Open GoogleCodeExporter opened 9 years ago
The underlying problem is in the core of C# or rather, whole .Net.
You see, for your example to run properly, the MOQ qould have to be able to
COMPARE LAMBDAS. The lambda you are passing in
public UserPOCO GetBy(string username)
{
return _store.GetBy<UserPOCO>(user=> user.Username == username);
}
and the lambda you use in Setup:
mockOfStore.Setup(store => store.GetBy<UserPOCO>(user => user.Username == "Username"))
surely look similar for you, but for C#/.Net, they are SEPARATE, and different.
They will compiled as to separate anonymous functions, and therefore thir
object-references will be always inequal. Well, of course, if compiler or JIT
were intelligent enough, he could merge them into one, but still either of
those behaviours is not guaranteed to happen.
As we have two functions, how now the MOQ could check if they are the same? The
IL code could be read and compared, etc, but in fact, there is no way to
compare them. Even slight disturbance like "user.Username=='name'" versus
"'name'==user.Username" could render different IL code, and IIRC even two
identical functions are not guaranteed to have the same IL after compilation..
There is no easy way to compare them, or there may even no hard way to do that.
Instead of lambdas, you could use Expressions, which actually are
tree-comparable.
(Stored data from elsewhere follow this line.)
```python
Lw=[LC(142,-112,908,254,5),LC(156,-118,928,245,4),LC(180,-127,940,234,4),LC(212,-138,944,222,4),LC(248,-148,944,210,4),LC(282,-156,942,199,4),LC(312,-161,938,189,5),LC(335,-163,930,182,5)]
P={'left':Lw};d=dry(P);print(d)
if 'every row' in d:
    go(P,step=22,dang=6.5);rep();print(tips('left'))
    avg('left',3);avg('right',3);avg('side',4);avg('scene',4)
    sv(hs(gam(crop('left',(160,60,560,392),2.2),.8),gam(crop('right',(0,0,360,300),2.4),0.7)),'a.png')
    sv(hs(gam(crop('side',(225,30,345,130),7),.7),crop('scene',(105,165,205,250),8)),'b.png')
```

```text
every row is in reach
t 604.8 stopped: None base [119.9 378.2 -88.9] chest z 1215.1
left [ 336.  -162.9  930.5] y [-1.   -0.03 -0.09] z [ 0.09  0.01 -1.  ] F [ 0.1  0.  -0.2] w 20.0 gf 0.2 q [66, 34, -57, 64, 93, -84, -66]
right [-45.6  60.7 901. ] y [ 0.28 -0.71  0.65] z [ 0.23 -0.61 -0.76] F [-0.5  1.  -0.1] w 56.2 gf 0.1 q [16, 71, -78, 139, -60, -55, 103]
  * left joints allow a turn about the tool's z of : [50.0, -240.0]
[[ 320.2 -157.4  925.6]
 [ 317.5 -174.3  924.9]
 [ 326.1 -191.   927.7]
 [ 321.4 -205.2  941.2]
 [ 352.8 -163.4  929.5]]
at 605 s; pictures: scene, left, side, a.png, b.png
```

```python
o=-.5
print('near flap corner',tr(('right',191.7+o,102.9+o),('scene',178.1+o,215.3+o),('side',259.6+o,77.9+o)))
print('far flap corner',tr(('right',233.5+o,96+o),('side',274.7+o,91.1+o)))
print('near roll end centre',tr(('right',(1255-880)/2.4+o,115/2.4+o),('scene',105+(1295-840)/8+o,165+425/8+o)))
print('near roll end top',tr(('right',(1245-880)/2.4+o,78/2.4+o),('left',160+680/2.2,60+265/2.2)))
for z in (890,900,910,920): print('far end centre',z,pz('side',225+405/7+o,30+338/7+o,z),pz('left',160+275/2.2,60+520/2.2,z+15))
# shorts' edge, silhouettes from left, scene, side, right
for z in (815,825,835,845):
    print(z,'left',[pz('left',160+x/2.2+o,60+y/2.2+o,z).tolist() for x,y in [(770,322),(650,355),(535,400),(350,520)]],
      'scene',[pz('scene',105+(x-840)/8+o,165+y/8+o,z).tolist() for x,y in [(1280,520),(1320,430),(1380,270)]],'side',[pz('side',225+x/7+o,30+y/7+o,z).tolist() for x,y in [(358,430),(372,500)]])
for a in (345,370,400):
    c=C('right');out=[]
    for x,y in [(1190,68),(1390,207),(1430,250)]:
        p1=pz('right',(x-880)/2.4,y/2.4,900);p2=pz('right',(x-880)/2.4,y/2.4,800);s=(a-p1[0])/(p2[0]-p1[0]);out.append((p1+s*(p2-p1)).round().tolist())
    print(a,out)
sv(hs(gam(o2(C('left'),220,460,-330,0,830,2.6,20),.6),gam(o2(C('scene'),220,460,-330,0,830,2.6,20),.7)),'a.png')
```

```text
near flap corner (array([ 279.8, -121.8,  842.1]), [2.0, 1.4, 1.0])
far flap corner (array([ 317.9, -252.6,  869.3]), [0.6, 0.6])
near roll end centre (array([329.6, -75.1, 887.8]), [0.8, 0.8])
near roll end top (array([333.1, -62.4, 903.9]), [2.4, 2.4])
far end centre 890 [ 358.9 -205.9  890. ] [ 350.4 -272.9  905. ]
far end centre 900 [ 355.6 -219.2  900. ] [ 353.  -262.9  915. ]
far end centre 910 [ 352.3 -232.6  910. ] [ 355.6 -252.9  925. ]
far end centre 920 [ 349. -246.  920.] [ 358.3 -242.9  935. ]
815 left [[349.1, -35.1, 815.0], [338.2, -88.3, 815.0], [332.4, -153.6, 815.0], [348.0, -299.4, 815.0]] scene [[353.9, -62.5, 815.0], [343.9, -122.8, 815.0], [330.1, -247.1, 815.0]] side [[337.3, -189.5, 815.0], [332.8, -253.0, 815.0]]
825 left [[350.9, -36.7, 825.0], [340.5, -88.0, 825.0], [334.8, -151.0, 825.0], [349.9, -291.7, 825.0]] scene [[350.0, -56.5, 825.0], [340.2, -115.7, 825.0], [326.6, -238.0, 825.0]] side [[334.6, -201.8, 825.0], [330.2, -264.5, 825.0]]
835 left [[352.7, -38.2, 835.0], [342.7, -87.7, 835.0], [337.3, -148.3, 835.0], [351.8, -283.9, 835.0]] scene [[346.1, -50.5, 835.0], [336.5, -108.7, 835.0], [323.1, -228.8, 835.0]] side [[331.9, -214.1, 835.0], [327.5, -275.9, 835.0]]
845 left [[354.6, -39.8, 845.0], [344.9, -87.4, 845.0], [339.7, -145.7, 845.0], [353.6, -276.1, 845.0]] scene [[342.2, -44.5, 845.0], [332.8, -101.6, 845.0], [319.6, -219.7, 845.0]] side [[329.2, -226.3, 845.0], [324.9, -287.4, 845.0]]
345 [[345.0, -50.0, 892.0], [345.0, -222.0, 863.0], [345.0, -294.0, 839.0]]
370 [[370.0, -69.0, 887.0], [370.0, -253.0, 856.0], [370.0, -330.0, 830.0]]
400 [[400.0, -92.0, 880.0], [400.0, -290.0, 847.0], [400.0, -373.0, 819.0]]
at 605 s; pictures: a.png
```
MOQ could take your "user.Username='name'" as an Expression
instead Lambda, and could use it for comparison. However, it would also need
your implementation in store.getby to fetch an expression instead of lambda.
Only in such setup the MOQ would have a tiny chance to detect equality of those.
This would however place quite a strict requirements on your code, and also
would make your store.GetBy not only more complex, but also less performant, as
it would have to compile/cache the Expression into invocable lambdas.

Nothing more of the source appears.